Customers can maintain pools of computing resources at a disaster recovery site that can be used to run test and development applications, or share the application workload with the primary site. Those resources can then be shifted in the event they're needed for a recovery. "You don't need to have server resources waiting idly for a disaster," Lohmeyer said.

Robert Ball, director of services and solutions for value-added reseller (VAR) ServerWare, said it's usually his practice with clients to retain 50% overhead on all servers in order to leave room for failover if it's needed. But a client might, for example, maintain a four-node cluster for the primary environment and a two-node cluster for test and development at another site. "VCS will automatically shut down the applications on the secondary cluster if the first site needs to failover," he said.

VCS One will ship with preset policies for common tiered applications, such as Oracle, SAP, PeopleSoft and DB2. Agent development kits are available for customers who want to support another application with VCS One. Pricing for VCS One is $995 per CPU on protected servers. There is no charge for the policy master server.

Today, VCS One supports Windows, Linux and Solaris operating systems, and virtual servers VMware, Linux Logical Domains and Solaris containers.
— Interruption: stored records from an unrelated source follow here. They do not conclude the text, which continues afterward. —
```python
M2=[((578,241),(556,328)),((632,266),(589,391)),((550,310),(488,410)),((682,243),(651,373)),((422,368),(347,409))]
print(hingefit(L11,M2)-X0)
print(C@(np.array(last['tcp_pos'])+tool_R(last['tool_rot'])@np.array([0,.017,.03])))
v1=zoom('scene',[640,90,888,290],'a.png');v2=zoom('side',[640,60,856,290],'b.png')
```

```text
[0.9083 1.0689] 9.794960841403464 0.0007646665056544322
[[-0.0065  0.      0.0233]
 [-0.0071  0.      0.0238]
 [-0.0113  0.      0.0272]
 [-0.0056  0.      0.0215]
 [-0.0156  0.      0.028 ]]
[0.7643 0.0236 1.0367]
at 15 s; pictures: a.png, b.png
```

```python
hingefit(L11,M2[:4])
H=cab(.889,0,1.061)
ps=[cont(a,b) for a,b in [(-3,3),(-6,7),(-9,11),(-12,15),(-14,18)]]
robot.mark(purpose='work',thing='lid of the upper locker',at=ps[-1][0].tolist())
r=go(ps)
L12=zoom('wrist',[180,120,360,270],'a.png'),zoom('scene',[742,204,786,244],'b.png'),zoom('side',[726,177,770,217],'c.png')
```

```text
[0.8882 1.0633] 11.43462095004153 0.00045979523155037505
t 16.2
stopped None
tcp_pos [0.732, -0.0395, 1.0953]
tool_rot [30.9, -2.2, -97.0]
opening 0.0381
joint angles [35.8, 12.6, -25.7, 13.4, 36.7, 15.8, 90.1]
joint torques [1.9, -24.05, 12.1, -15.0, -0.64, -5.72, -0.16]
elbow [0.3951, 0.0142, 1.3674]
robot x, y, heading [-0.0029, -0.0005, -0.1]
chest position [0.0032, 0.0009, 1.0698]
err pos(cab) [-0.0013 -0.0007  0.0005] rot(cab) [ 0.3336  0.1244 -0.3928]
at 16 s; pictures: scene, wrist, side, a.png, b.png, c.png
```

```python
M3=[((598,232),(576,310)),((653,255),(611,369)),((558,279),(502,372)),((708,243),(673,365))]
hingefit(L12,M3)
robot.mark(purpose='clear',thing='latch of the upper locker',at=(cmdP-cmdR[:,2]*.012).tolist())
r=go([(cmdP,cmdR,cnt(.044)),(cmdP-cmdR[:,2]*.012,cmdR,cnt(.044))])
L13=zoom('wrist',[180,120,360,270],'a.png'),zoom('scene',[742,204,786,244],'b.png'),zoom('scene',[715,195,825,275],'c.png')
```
Symantec isn't offering Xen support with this release despite a partnership with Citrix for server virtualization, but Lohmeyer said VCS One was under development before Xen came on the scene. "[Support for Xen] will be in our very next release," he said.

Ball still hopes for the ability to eventually support failover between multiple operating systems, as well as between different physical and virtual hardware resources. "We can fail file systems, for example, between Solaris and AIX boxes, but the [application] binaries are still different," he said. "The dream would be to failover an application from a Windows server, run it on Linux and have it be supported."